Let’s talk data. Yes, that data. The one that belongs to your customers. Not your data.
In a world of cloud platforms we seem to have forgotten a basic principle in day to day human relationships of the past; before technology. A life where your word was everything. Something no one would allow themselves to break or damage. Here doing so meant self destruction.
Scope in all of this. Think major Human Resources platforms. BambooHR, ADP, GreenHouse, Asby and even BreezyHR. These really are the simple ones. Now add PEO accounting and HR software. Here we have one parent, hired to handle a function for many small businesses, start ups, early lives who don’t have budget to handle professional level HR for a small company size.
How many straight business to business HR platforms do those major cloud based solutions have as clients? How many employees does each client have?
Keeping in simple, one HR cloud solution has 100 clients, each client employs 100 employees. That is a central location of 10,000 employee records, personal identifiable information. Salary, employer, SSN, and a connecting company EIN, whether direct or indirect to the company it does exist.
PEO, simple enough. I’ve worked in the PEO accounting software at one point in my career. One client, the PEO solutions provider had 200,000 individual employee records from an unknown number of small businesses who trust the PEO their data is safe.
Back to cloud. All of that is in the cloud for easy access to the people they provide services for. Trust is the link binding the agreement.

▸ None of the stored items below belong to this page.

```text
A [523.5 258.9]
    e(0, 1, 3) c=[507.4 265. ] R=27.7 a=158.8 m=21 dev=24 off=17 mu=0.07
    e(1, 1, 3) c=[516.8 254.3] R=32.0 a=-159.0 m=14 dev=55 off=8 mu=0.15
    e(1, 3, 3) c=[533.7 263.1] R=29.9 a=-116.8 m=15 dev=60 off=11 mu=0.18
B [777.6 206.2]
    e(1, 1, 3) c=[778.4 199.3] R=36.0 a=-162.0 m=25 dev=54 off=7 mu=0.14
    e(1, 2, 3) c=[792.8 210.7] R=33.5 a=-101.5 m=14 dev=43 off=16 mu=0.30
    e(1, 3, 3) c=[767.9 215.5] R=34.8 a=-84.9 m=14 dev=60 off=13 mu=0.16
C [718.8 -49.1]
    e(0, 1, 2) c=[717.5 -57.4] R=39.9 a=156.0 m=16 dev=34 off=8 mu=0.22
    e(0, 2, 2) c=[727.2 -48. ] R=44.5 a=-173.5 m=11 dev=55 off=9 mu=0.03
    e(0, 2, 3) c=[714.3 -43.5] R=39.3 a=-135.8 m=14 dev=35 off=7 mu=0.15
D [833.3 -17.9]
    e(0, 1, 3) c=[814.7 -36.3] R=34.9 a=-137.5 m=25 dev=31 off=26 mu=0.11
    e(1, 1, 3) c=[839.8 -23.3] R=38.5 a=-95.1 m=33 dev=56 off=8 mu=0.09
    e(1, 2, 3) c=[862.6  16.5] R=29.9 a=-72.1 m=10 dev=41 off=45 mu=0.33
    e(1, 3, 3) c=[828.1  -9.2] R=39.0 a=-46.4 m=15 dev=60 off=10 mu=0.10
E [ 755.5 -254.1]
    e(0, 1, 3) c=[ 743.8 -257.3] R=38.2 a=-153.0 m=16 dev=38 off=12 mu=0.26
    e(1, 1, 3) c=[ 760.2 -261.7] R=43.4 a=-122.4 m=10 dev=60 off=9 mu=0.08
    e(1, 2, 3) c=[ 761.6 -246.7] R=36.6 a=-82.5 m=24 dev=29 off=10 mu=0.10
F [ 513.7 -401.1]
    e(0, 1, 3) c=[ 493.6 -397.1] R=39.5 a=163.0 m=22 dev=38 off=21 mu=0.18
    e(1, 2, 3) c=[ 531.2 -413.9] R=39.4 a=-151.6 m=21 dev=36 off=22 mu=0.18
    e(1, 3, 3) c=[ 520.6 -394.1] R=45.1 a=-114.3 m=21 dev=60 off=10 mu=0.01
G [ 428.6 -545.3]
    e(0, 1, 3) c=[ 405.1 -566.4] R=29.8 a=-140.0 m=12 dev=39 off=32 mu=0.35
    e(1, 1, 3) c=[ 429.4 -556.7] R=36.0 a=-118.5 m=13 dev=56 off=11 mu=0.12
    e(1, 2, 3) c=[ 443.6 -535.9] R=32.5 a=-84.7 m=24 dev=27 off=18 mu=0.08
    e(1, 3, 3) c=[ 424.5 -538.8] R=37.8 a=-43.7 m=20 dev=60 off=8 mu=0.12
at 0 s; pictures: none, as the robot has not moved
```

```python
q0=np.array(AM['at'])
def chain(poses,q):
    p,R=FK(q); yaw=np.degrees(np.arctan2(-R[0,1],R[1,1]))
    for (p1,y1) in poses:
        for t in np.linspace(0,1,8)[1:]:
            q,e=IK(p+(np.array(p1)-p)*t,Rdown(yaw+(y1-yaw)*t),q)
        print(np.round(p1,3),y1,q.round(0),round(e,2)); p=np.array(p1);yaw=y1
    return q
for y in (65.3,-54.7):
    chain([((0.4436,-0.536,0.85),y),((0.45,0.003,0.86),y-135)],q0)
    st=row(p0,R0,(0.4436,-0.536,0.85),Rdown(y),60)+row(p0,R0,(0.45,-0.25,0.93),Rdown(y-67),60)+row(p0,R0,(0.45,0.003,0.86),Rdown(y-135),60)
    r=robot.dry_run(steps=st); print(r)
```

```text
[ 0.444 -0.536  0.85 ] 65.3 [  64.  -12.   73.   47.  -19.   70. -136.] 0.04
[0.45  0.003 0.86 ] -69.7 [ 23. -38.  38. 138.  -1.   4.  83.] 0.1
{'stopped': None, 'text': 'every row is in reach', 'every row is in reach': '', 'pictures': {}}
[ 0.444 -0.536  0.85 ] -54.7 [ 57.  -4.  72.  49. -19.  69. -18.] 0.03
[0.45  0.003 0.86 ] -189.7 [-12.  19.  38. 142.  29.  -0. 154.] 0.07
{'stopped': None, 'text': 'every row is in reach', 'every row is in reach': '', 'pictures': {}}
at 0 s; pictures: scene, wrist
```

SOC and SOC 2, a framework developed by the American Institute of Certified Public Accountants who evaluate internal controls as validation of protecting client data.
Other areas have more layers of certification. More protection of client data. This protection certification process is heavy, deep in time for documentation and expensive. So clients feel safe trusting their data.
This protection we have seen many times is breached. Something was missed, hacked and personal identifiable information captured and sold on the dark web. Response is typically data monitoring offered when explaining details of the data breach, stating the issue was resolved. End story.
Unfortunately each customer deals with real world fallout. Even with data monitoring damage can be extensive, not only in credit rating, time to remove negative, even at times leading to court expense all paid for by the victim. The one whose data was breach paying the price for “oops, I’m sorry.”
So why have we not considered data we hold that others give us to help make their lives easier, changing our position to stewardship? Stewardship is saying this belongs to you, you trust I keep your data safe. It is not mine to sell, collect or do anything with before you give explicit permission. I then do only what I am entrusted to do, keep your data safe, making your life easier.
I myself then often ask, why so much data in the cloud, controlled through security of a single source. Each breach comes with response “sorry”; solution moves to more security, more could, more data and then you get another “sorry”. Rinse and repeat.
Everyone acts in good intention, this is not some grand scheme to give your data away.
What is happening, stewardship, the person to person handshake died. A feeling my name is everything, on scratch on it, I could be completely destroyed. That was stewardship agreements. That was accountability. One oops, then another oops isn’t stewardship, no one is accountable.
Unsure of what I write. Ask who was the last company destroyed by the biggest data breaches today?
That question is a rabbit hole to unwrap. Even only 5 years back we find many that a breach was only one reason a company went bankrupt. No real direct correlation to a data breach and bankruptcy.
Larger companies, well they have money, insurance and several ways to avoid bankruptcy. What happens is they lose revenue for longer terms. However, they remain in business, cloud storing the data of customers they retained over the breach.
And still, more cloud data arrives. More entry points, more damages, more losses for the individual. And still individuals feed it more data.
I’ve never really understood this loop, I don’t claim I do. I do know it is done with good intention, trust in data security to make life easier. But is easier really there result?
Is there something more we miss without taking the standpoint of stewardship of customers data?